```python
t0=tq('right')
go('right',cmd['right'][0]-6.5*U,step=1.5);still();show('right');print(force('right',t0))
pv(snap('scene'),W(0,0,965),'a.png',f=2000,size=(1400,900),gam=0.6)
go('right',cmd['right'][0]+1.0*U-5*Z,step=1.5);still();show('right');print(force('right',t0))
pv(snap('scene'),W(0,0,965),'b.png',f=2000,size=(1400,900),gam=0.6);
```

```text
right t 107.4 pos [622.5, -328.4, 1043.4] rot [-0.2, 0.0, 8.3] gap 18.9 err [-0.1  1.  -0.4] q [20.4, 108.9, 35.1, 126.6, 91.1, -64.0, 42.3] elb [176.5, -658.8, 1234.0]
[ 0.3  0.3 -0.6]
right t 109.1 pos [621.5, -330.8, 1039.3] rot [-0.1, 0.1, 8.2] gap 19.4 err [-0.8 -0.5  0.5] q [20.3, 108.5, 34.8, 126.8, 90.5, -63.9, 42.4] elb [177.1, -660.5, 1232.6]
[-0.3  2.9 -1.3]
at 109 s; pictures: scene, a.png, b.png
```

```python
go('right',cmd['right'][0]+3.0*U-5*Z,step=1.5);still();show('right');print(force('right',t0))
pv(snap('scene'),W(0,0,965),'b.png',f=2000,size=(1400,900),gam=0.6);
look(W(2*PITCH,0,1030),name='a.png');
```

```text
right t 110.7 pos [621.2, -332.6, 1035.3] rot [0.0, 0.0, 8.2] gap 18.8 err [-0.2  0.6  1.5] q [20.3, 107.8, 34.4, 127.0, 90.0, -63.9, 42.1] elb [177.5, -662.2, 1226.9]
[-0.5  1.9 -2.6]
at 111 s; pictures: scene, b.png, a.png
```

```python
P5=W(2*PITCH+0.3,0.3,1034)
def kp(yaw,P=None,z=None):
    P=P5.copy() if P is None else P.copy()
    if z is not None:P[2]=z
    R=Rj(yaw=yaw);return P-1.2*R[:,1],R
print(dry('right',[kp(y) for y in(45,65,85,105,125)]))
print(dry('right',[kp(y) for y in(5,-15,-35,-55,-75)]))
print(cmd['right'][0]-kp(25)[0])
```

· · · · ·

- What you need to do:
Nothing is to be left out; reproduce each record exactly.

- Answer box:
```python
t0=tq('right')
go('right',cmd['right'][0]-6.5*U,step=1.5);still();show('right');print(force('right',t0))
pv(snap('scene'),W(0,0,965),'a.png',f=2000,size=(1400,900),gam=0.6)
go('right',cmd['right'][0]+1.0*U-5*Z,step=1.5);still();show('right');print(force('right',t0))
pv(snap('scene'),W(0,0,965),'b.png',f=2000,size=(1400,900),gam=0.6);
```

```text
right t 107.4 pos [622.5, -328.4, 1043.4] rot [-0.2, 0.0, 8.3] gap 18.9 err [-0.1  1.  -0.4] q [20.4, 108.9, 35.1, 126.6, 91.1, -64.0, 42.3] elb [176.5, -658.8, 1234.0]
[ 0.3  0.3 -0.6]
right t 109.1 pos [621.5, -330.8, 1039.3] rot [-0.1, 0.1, 8.2] gap 19.4 err [-0.8 -0.5  0.5] q [20.3, 108.5, 34.8, 126.8, 90.5, -63.9, 42.4] elb [177.1, -660.5, 1232.6]
[-0.3  2.9 -1.3]
at 109 s; pictures: scene, a.png, b.png
```

```python
go('right',cmd['right'][0]+3.0*U-5*Z,step=1.5);still();show('right');print(force('right',t0))
pv(snap('scene'),W(0,0,965),'b.png',f=2000,size=(1400,900),gam=0.6);
look(W(2*PITCH,0,1030),name='a.png');
```

```text
right t 110.7 pos [621.2, -332.6, 1035.3] rot [0.0, 0.0, 8.2] gap 18.8 err [-0.2  0.6  1.5] q [20.3, 107.8, 34.4, 127.0, 90.0, -63.9, 42.1] elb [177.5, -662.2, 1226.9]
[-0.5  1.9 -2.6]
at 111 s; pictures: scene, b.png, a.png
```

```python
P5=W(2*PITCH+0.3,0.3,1034)
def kp(yaw,P=None,z=None):
    P=P5.copy() if P is None else P.copy()
    if z is not None:P[2]=z
    R=Rj(yaw=yaw);return P-1.2*R[:,1],R
print(dry('right',[kp(y) for y in(45,65,85,105,125)]))
print(dry('right',[kp(y) for y in(5,-15,-35,-55,-75)]))
print(cmd['right'][0]-kp(25)[0])
```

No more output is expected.